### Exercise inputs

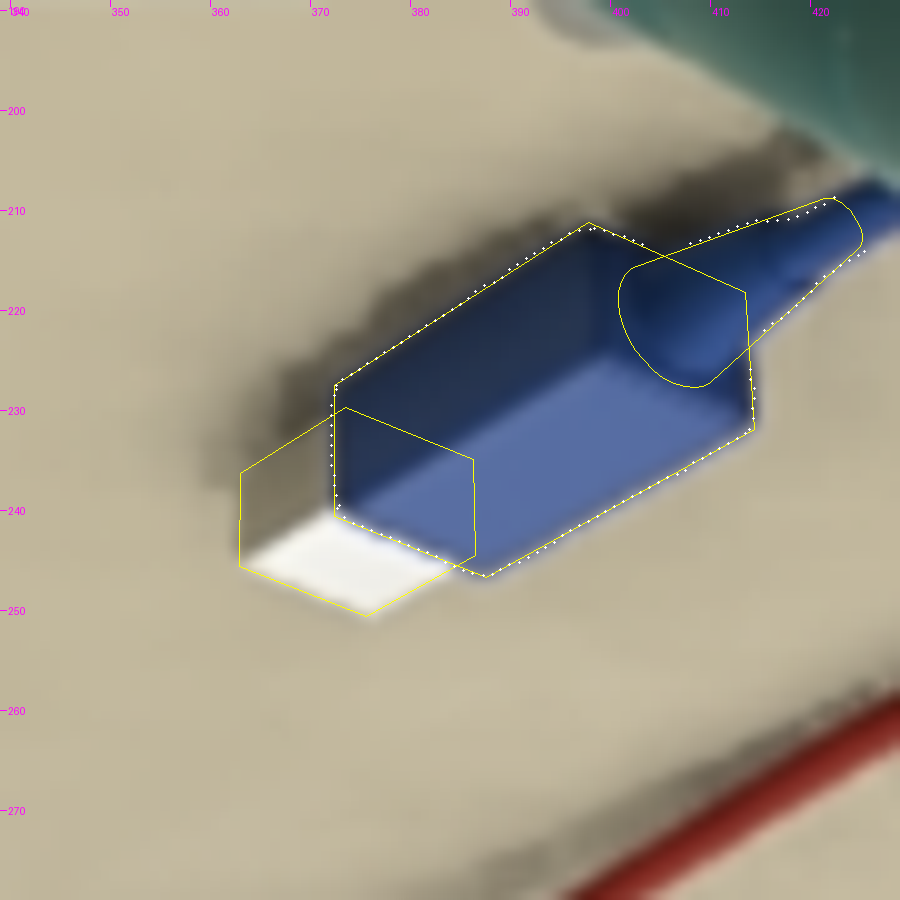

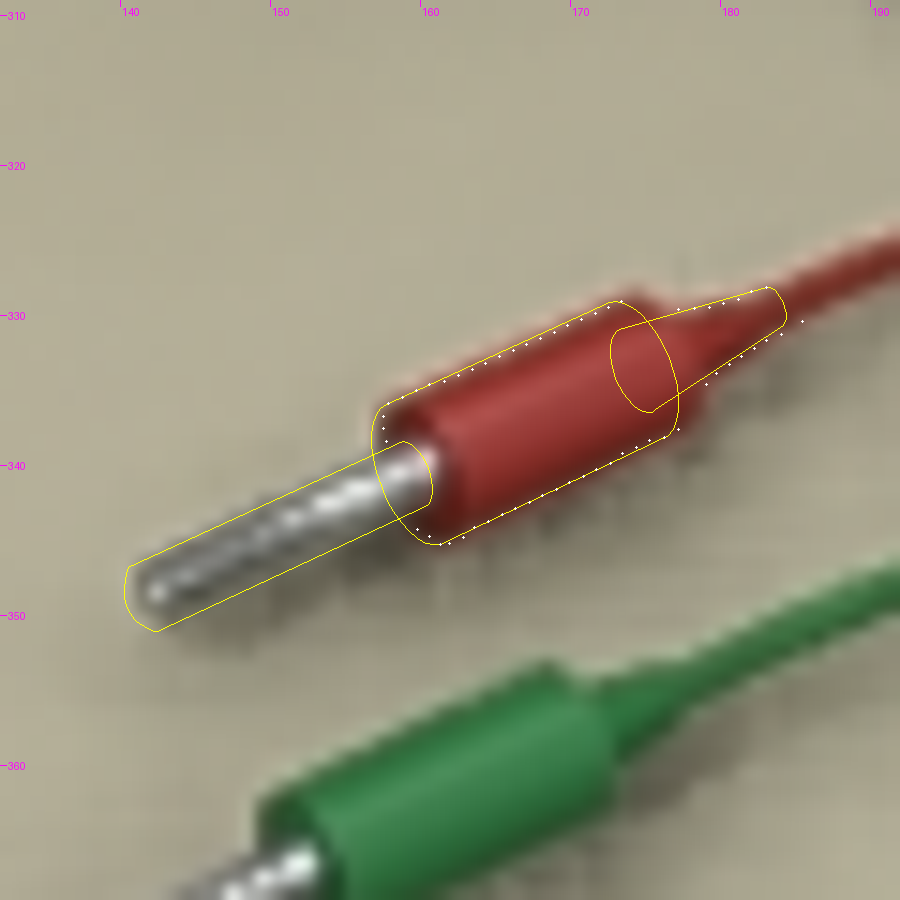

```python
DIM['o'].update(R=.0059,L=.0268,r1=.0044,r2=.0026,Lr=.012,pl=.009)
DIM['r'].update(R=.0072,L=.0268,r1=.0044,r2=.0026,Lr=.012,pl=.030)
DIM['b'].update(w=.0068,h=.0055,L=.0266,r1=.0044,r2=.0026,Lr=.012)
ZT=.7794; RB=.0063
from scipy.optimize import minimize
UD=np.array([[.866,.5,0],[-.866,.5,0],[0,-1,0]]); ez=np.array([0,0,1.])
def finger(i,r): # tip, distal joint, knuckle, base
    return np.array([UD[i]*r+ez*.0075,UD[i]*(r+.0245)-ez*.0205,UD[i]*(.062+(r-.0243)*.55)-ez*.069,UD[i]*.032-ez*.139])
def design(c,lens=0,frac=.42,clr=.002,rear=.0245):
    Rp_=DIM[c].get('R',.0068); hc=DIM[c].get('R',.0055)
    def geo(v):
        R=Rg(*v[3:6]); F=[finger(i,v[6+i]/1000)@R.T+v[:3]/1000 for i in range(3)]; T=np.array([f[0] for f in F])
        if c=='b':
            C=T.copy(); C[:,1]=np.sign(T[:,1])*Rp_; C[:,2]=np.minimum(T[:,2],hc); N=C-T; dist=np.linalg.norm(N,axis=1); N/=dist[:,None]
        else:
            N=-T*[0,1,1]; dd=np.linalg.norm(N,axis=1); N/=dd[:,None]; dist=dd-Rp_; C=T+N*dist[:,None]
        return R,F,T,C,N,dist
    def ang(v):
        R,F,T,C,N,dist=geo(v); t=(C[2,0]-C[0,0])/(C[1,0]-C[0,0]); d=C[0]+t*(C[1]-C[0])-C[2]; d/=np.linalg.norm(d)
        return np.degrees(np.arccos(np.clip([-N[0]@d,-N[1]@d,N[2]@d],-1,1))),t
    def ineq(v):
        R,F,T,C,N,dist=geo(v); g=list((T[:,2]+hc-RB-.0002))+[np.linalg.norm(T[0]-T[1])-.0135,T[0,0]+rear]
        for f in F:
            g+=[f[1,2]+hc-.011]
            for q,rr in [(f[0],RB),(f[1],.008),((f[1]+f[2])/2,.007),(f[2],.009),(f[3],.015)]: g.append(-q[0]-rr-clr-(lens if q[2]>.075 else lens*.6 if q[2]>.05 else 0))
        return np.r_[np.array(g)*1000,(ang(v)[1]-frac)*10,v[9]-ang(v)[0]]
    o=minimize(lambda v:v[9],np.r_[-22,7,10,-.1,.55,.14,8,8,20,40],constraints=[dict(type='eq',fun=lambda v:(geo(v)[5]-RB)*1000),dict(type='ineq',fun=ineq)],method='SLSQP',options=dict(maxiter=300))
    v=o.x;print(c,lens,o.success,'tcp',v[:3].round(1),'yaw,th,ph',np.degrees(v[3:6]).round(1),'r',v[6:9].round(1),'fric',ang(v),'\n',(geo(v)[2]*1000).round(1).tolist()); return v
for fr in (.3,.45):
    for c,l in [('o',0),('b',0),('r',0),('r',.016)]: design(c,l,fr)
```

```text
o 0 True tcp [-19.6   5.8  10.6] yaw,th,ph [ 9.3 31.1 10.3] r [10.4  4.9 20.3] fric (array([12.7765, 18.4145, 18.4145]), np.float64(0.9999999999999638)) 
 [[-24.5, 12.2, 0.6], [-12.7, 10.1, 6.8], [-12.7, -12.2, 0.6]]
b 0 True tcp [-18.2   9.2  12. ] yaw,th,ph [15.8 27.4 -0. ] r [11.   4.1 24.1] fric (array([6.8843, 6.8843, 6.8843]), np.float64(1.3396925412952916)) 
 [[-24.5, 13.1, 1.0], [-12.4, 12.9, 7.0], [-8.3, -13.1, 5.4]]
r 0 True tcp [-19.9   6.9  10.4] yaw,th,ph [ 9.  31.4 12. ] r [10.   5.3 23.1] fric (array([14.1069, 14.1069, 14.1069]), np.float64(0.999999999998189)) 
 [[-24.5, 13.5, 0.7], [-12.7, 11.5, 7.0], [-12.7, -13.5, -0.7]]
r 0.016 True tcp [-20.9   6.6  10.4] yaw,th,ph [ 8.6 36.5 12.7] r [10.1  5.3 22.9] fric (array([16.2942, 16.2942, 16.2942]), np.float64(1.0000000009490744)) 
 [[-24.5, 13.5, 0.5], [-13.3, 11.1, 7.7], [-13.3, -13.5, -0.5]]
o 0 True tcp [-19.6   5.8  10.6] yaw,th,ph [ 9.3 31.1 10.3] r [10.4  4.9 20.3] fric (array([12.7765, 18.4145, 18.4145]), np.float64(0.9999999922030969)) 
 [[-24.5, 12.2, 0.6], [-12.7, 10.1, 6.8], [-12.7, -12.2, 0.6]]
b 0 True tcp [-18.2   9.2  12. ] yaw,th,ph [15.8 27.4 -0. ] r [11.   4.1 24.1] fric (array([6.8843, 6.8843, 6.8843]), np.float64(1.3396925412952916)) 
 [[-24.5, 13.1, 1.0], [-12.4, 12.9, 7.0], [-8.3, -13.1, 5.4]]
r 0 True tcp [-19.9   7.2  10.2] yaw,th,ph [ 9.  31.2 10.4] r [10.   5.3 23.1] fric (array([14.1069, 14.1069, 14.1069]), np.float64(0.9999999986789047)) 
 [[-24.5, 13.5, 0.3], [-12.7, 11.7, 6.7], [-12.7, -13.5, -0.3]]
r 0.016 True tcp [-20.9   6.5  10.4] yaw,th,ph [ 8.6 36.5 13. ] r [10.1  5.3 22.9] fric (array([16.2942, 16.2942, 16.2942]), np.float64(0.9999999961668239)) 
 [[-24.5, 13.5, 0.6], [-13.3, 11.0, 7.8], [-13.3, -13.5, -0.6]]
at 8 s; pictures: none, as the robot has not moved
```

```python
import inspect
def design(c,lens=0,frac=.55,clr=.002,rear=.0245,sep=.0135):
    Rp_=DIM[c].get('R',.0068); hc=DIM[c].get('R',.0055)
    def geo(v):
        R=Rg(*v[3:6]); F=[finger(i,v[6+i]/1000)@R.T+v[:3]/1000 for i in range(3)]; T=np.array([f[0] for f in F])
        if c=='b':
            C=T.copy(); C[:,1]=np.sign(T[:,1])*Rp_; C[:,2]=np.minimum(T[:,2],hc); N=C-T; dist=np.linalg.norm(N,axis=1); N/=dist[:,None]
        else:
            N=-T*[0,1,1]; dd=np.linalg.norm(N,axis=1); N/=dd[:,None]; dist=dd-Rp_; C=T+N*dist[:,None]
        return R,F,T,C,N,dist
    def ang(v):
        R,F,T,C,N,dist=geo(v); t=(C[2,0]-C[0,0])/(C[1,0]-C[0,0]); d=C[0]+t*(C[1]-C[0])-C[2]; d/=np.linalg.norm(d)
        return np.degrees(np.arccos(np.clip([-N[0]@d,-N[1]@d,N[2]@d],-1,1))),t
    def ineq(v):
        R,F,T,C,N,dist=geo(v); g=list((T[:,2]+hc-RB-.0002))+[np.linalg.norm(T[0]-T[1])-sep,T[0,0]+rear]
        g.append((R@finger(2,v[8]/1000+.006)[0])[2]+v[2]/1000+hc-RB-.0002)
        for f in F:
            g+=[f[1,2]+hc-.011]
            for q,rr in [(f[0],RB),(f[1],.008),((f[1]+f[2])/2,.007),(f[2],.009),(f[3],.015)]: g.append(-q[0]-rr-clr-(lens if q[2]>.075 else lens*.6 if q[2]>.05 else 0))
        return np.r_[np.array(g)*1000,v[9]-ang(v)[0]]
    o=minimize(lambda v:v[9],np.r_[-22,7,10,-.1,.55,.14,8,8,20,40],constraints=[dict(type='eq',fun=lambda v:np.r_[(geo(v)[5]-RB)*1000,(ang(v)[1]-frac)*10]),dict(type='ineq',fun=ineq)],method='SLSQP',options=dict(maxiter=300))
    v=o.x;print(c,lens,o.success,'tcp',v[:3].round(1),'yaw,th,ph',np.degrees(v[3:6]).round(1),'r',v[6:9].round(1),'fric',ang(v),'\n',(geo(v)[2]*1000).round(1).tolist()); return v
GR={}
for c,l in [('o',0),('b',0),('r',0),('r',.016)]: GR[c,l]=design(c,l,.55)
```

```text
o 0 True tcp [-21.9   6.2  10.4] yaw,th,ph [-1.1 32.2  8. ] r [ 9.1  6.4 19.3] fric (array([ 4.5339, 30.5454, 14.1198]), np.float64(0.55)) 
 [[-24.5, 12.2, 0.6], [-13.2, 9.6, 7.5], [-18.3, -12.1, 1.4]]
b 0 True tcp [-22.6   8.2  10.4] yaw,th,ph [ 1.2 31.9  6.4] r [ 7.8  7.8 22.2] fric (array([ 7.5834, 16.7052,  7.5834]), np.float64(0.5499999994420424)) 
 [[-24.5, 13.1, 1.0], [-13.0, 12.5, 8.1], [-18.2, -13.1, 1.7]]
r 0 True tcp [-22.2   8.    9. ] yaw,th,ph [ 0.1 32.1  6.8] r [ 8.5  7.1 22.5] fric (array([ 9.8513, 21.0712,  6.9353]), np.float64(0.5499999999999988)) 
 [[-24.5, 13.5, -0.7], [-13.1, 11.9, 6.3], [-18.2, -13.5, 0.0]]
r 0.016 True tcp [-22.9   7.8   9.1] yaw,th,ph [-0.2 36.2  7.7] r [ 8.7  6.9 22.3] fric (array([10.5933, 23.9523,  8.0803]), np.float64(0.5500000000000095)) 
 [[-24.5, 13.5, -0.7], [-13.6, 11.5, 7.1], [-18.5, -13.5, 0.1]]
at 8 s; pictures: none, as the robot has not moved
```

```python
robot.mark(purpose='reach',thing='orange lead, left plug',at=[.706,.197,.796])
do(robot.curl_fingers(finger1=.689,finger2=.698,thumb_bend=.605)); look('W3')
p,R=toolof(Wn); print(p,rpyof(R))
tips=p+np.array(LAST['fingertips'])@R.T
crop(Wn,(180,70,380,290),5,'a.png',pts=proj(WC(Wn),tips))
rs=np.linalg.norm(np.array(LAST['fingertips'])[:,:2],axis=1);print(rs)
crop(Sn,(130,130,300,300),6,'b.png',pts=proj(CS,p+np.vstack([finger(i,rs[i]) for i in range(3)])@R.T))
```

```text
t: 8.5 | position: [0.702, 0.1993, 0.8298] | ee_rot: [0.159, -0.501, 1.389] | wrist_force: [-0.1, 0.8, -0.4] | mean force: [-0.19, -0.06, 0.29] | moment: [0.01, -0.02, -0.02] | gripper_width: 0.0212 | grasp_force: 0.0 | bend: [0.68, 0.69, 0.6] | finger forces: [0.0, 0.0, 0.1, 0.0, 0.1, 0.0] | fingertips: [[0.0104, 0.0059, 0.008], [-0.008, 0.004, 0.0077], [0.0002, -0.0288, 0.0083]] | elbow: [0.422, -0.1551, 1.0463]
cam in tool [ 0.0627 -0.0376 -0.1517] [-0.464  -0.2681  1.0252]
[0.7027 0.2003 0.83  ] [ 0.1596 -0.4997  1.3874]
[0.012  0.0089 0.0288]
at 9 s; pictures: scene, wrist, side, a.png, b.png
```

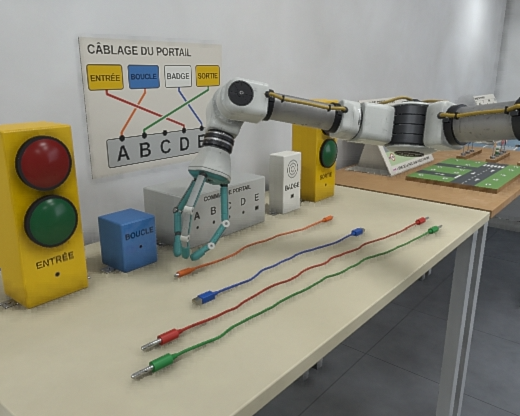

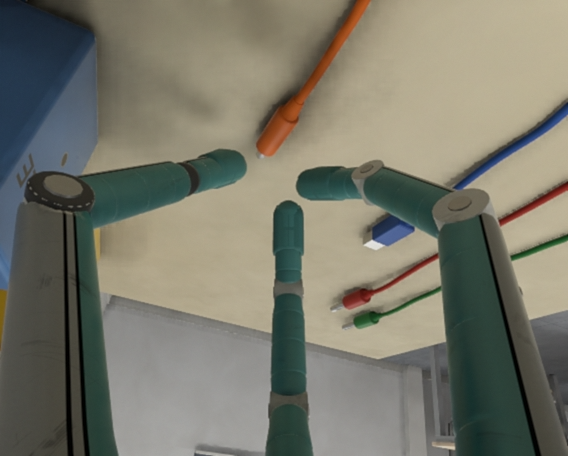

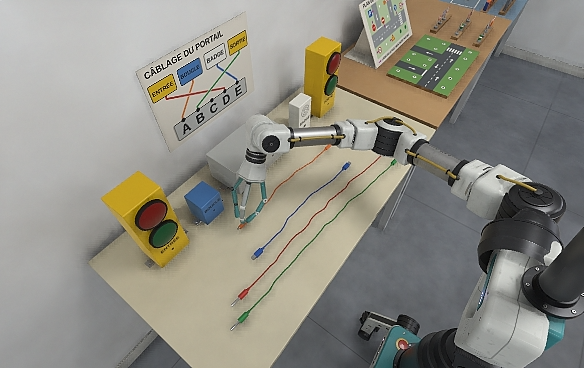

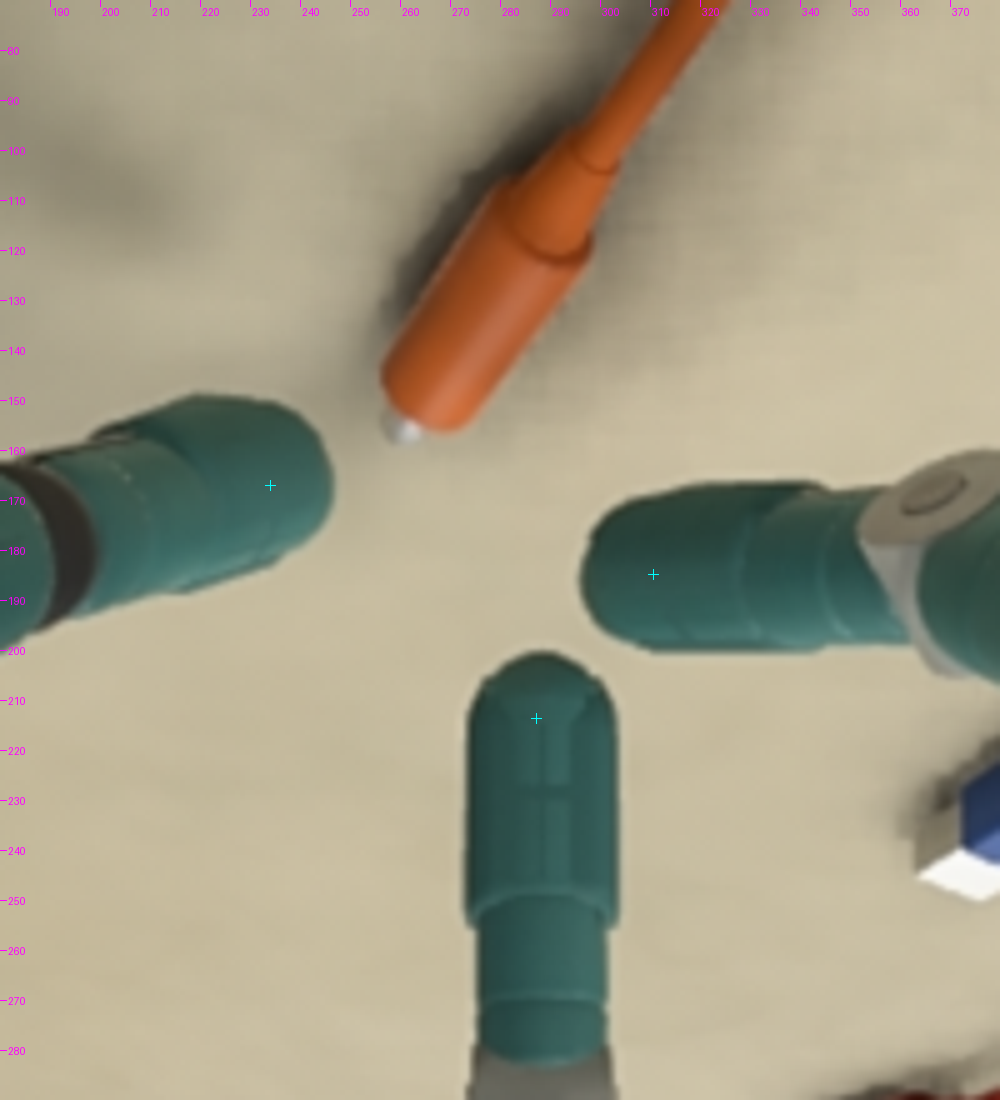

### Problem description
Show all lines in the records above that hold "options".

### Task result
    o=minimize(lambda v:v[9],np.r_[-22,7,10,-.1,.55,.14,8,8,20,40],constraints=[dict(type='eq',fun=lambda v:(geo(v)[5]-RB)*1000),dict(type='ineq',fun=ineq)],method='SLSQP',options=dict(maxiter=300))
    o=minimize(lambda v:v[9],np.r_[-22,7,10,-.1,.55,.14,8,8,20,40],constraints=[dict(type='eq',fun=lambda v:np.r_[(geo(v)[5]-RB)*1000,(ang(v)[1]-frac)*10]),dict(type='ineq',fun=ineq)],method='SLSQP',options=dict(maxiter=300))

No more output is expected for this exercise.